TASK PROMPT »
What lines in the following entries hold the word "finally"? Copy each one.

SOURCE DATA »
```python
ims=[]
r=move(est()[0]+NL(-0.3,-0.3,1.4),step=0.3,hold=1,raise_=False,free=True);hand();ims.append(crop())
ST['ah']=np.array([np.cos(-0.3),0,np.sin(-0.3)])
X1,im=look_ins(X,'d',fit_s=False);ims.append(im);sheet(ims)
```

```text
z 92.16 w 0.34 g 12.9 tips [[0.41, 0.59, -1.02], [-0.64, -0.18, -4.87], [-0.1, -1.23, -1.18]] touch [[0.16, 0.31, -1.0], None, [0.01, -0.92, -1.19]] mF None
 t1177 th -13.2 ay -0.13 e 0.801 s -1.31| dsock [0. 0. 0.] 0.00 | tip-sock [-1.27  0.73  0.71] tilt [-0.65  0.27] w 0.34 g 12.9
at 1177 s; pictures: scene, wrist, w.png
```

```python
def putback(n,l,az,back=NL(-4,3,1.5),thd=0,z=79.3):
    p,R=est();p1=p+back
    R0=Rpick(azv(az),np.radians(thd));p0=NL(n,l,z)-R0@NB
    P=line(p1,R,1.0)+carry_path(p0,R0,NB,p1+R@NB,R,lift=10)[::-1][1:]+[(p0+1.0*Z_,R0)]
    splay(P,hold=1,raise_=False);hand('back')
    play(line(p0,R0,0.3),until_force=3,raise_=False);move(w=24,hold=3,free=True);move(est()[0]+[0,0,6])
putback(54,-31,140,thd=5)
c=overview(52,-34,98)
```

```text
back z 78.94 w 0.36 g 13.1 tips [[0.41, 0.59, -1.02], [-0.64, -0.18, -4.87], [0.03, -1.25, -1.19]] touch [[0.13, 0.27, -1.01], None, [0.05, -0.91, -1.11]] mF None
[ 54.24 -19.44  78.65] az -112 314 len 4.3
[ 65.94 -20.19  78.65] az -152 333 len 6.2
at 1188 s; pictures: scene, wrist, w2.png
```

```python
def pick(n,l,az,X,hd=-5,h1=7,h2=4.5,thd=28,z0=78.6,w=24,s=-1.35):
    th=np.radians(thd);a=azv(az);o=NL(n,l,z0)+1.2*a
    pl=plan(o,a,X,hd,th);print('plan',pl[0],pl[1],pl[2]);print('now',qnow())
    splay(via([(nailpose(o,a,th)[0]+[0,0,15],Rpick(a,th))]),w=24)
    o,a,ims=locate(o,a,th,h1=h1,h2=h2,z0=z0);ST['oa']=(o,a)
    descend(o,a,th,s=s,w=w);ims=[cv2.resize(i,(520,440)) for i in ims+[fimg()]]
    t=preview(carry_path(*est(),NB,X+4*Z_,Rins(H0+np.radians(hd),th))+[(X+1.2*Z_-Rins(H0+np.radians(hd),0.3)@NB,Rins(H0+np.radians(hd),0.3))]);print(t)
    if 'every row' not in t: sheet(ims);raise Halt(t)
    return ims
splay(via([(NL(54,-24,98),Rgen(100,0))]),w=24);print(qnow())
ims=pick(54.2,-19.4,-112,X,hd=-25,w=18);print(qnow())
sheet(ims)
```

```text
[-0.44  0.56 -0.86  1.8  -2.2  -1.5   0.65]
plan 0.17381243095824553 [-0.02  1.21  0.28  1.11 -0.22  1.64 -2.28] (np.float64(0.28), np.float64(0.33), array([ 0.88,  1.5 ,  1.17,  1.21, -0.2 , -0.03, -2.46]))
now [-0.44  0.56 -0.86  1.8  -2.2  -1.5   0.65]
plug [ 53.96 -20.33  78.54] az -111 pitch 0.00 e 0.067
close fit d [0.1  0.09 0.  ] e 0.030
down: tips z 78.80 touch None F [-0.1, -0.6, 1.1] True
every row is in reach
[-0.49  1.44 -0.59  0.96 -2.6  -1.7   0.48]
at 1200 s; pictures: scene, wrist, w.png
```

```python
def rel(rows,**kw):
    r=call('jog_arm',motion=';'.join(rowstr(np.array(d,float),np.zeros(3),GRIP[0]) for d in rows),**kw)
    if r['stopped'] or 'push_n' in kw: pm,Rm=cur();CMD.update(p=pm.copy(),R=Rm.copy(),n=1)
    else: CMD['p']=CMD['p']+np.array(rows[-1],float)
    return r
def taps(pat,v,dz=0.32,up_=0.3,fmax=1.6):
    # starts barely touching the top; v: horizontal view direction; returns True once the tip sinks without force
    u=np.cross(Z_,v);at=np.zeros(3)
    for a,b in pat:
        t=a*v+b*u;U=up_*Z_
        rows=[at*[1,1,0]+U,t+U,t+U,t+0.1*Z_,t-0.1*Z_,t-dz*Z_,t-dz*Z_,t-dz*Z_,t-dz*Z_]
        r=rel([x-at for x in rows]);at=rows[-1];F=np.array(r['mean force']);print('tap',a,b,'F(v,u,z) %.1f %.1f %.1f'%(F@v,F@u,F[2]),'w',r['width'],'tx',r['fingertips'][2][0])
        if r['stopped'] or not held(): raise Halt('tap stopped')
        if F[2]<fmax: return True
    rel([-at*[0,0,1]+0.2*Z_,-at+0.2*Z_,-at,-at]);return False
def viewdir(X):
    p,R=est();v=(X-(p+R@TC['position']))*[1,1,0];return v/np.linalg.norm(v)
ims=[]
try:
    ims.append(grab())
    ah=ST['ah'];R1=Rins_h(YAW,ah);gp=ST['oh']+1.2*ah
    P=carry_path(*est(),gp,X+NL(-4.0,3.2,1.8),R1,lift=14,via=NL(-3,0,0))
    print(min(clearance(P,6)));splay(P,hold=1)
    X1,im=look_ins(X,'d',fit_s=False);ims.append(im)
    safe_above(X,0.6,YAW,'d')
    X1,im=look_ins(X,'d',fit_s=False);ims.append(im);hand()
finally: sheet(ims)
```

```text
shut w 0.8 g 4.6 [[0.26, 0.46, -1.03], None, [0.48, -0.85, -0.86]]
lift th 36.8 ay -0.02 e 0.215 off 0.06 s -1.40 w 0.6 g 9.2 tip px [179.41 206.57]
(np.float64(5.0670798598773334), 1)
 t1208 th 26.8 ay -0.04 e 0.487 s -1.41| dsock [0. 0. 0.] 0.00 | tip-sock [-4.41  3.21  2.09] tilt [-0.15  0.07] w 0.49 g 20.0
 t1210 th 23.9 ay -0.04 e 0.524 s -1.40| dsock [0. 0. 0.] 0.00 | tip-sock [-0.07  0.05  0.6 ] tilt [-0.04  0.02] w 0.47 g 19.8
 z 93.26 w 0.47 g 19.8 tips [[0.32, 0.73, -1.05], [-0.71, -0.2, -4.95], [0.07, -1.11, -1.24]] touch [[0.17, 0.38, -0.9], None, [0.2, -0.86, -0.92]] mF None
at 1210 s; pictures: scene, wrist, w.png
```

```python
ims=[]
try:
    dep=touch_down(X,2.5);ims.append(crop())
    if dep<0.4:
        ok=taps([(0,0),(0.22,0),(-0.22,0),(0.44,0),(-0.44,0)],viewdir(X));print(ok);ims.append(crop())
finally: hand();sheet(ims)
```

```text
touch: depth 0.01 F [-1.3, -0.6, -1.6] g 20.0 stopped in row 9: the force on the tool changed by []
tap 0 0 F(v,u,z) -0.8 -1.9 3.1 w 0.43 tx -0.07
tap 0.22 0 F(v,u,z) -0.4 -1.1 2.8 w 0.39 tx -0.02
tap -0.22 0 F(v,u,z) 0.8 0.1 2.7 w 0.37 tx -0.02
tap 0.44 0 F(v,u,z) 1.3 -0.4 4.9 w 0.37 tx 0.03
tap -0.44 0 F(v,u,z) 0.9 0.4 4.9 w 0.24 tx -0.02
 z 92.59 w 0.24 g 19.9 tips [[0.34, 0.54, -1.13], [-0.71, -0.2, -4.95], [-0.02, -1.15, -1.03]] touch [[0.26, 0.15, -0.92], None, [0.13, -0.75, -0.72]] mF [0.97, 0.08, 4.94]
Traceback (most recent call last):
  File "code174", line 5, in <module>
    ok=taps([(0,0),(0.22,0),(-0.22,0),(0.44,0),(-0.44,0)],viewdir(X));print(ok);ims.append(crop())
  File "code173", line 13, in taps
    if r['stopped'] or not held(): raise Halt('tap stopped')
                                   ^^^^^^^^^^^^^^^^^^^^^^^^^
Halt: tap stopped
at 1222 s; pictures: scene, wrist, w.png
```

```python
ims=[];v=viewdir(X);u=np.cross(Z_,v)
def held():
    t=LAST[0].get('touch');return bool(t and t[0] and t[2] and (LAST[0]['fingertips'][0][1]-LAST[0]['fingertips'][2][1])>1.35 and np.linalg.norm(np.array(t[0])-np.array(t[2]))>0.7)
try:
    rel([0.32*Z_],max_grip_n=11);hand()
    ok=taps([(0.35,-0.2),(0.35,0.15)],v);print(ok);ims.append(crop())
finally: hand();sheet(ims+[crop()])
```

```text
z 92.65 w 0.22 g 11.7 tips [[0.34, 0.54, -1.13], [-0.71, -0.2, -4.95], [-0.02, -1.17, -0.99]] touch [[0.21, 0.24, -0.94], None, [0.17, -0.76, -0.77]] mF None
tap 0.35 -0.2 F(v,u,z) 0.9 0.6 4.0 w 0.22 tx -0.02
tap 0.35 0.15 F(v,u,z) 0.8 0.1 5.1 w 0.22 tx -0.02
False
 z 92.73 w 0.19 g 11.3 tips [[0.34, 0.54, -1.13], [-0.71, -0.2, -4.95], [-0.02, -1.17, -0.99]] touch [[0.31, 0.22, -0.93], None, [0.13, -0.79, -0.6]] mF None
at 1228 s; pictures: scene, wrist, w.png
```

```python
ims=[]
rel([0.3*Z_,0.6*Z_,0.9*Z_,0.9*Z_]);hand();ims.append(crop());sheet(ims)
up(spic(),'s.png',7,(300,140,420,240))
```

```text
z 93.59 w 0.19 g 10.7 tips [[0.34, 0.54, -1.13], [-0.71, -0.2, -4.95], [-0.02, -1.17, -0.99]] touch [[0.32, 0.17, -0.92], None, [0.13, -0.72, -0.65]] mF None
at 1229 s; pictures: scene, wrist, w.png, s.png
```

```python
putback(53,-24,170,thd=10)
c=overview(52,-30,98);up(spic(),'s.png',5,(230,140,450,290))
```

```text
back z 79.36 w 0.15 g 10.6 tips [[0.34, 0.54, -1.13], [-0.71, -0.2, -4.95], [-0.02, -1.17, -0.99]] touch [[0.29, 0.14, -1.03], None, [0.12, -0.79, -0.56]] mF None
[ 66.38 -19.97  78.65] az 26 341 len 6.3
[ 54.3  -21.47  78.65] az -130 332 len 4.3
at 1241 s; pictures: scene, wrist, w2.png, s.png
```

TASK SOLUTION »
finally: sheet(ims)
finally: hand();sheet(ims)
finally: hand();sheet(ims+[crop()])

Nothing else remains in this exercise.